爱灯不仅仅是为了驱除黑暗，不只是由于光的照明作用，还在于观看等下的缤纷人生。 七十年代初，我流放的小山村尚没建立发电站，入夜只能生活在黑暗里。荒山寒夜，为节省灯油的山民们很早入眠，唯独我们这一户外来的人还亮着小油灯。 山居生活寂寞单调，冬夜僵冷的黑暗也更是难堪。从小镇买来带有玻璃罩的油灯光芒是微弱的。为了获得更多的光亮，我试用废弃的瓶瓶罐罐制作了形态不一的小油灯。 每盏小油灯都开一朵小火花，锋线小小的光亮。微弱的光也能划破黑暗，对沉甸甸的黑夜是一种无言的反抗。即使熄灭了，它也燃烧过。何况还能再一次点燃，继续以他怯懦而又勇敢的火光向黑夜挑战。我满心喜悦地观赏者我自己手下诞生的一点光明。在长夜漫漫的动乱岁月里，它燃起了我精神上的火焰。
I love the light, not only because it can sweep away the darkness, and brighten our surroundings, but also because I can have a look at the colorful life. At the early 1970s, there was no power station in the small mountain village to which I was exiled, so local people had to live in the darkness every night. In the long and cold night of this barren hill, villagers went to bed early in order to save the lamp-oil, leaving the lamp of my family the only one still lighted. Life there was lonesome and tedious, the darkness of the stiffening and cold winter night being especially unbearable. The oil lamp with a glass cover bought from the town gave off only faint light, so I tried making small oil lamps in various shapes out of wasted bottles and cans, just in order to get more light. Every small lamp, with its flame, made its own tiny contribution to the brightness. Faint as the light was, it was a silent protest against the deep dark night. Sometimes, it was off, but it had burned and could be lit again, continuing to challenge the darkness by its weak yet courageous flame. Gladly appreciating the light created by my hand, I knew it had lit up my spirit in this long and dark age of turmoil.
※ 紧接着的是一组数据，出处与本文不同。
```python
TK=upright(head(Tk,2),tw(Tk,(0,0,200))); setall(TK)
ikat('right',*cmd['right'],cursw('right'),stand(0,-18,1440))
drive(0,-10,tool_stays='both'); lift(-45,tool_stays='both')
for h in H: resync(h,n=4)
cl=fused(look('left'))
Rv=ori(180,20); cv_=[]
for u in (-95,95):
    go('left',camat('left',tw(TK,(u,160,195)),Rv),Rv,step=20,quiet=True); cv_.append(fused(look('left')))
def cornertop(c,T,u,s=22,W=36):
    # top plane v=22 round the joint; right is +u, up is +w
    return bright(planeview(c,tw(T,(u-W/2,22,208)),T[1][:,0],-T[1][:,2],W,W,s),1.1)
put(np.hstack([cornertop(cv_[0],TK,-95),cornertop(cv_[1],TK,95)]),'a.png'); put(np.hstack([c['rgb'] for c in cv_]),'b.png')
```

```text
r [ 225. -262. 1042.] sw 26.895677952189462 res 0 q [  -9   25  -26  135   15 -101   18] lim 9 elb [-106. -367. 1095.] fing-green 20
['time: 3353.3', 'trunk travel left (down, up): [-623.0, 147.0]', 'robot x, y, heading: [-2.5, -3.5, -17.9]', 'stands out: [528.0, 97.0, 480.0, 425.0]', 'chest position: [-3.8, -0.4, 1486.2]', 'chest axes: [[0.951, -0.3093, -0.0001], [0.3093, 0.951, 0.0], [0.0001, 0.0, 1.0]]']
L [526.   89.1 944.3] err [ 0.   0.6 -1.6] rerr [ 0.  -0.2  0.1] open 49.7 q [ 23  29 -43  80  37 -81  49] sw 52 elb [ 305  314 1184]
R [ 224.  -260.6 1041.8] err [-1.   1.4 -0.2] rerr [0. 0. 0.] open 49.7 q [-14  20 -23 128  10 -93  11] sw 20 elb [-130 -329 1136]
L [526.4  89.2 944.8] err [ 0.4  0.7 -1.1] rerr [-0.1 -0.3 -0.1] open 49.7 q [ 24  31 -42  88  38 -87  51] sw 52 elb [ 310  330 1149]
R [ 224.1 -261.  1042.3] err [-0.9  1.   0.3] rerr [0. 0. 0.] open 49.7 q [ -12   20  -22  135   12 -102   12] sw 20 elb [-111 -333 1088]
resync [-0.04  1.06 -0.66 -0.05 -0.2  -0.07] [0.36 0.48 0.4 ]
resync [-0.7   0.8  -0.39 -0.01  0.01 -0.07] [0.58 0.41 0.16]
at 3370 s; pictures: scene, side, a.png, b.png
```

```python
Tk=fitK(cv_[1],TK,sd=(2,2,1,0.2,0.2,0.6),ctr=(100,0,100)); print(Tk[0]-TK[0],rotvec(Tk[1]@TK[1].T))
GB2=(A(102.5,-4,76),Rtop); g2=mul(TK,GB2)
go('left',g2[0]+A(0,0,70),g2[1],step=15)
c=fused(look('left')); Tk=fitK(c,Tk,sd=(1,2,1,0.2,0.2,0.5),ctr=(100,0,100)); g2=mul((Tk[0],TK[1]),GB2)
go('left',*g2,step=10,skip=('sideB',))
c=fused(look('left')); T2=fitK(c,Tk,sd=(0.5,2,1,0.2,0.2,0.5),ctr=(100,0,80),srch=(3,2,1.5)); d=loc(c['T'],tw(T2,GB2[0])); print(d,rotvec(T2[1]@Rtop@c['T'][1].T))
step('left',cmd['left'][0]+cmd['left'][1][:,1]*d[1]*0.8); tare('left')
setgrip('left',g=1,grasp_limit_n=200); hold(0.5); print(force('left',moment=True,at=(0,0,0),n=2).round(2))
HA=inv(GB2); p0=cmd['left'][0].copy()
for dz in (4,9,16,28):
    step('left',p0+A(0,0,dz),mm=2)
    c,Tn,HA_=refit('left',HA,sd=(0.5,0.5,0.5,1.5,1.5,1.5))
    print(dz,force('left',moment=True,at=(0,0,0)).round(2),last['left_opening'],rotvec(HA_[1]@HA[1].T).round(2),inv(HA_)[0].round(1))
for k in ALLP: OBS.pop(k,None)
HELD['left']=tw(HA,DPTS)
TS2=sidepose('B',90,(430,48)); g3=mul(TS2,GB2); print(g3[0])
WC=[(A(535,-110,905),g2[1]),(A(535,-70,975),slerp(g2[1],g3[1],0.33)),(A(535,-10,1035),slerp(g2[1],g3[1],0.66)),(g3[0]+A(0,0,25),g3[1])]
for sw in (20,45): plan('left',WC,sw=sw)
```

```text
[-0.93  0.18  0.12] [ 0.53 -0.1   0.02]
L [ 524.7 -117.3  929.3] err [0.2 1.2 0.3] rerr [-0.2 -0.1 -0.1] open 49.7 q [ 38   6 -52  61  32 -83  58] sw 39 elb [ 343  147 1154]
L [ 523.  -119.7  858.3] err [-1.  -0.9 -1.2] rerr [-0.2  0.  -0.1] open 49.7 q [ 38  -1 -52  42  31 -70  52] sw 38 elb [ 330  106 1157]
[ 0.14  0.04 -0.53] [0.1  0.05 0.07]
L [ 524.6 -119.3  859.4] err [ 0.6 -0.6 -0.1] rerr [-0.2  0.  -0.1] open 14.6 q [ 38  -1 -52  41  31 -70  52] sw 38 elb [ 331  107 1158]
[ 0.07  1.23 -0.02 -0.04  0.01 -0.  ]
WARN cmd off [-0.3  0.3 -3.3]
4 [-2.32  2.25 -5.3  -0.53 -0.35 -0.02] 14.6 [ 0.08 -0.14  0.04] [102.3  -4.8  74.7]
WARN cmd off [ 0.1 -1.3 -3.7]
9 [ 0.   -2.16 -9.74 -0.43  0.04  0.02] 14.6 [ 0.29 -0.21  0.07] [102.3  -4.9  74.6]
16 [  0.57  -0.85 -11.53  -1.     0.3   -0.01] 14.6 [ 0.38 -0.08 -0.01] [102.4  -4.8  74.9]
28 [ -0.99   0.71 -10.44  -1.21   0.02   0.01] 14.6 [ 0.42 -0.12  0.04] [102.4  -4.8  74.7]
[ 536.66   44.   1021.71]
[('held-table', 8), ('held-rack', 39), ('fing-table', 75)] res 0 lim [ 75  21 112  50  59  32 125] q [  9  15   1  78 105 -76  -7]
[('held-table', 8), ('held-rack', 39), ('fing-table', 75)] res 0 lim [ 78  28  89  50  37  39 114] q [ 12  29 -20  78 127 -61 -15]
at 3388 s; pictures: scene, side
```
Love is not only light in order to dispel the darkness, and not just because of the lighting light, is also watching the colorful life, and so on. In the early 1970s, the small village of exile I still do not build power stations, only at night living in the dark. Cold Night barren hills, in order to save expenses of the mountain to sleep early, but we have come to the outdoor people also lit a small oil lamp. Mountain Home lonely life monotonous, Jiangleng winter darkness is more embarrassing. From the town bought the glass with a lamp light is weak. In order to get more light, I try discarded cans produced a different form of a small oil lamp. Each lamp is a small oil lamp to open a small spark, a small front light. The faint light can cut through the darkness of night, heavy resistance is a wordless. Even out, it also burnt. Besides, can once again ignited, in order to continue his cowardly and brave fire to the challenge of the night. I am full of joy and I were watching the birth of his own point of light. In the long night of unrest in years, it rekindled my spiritual flame.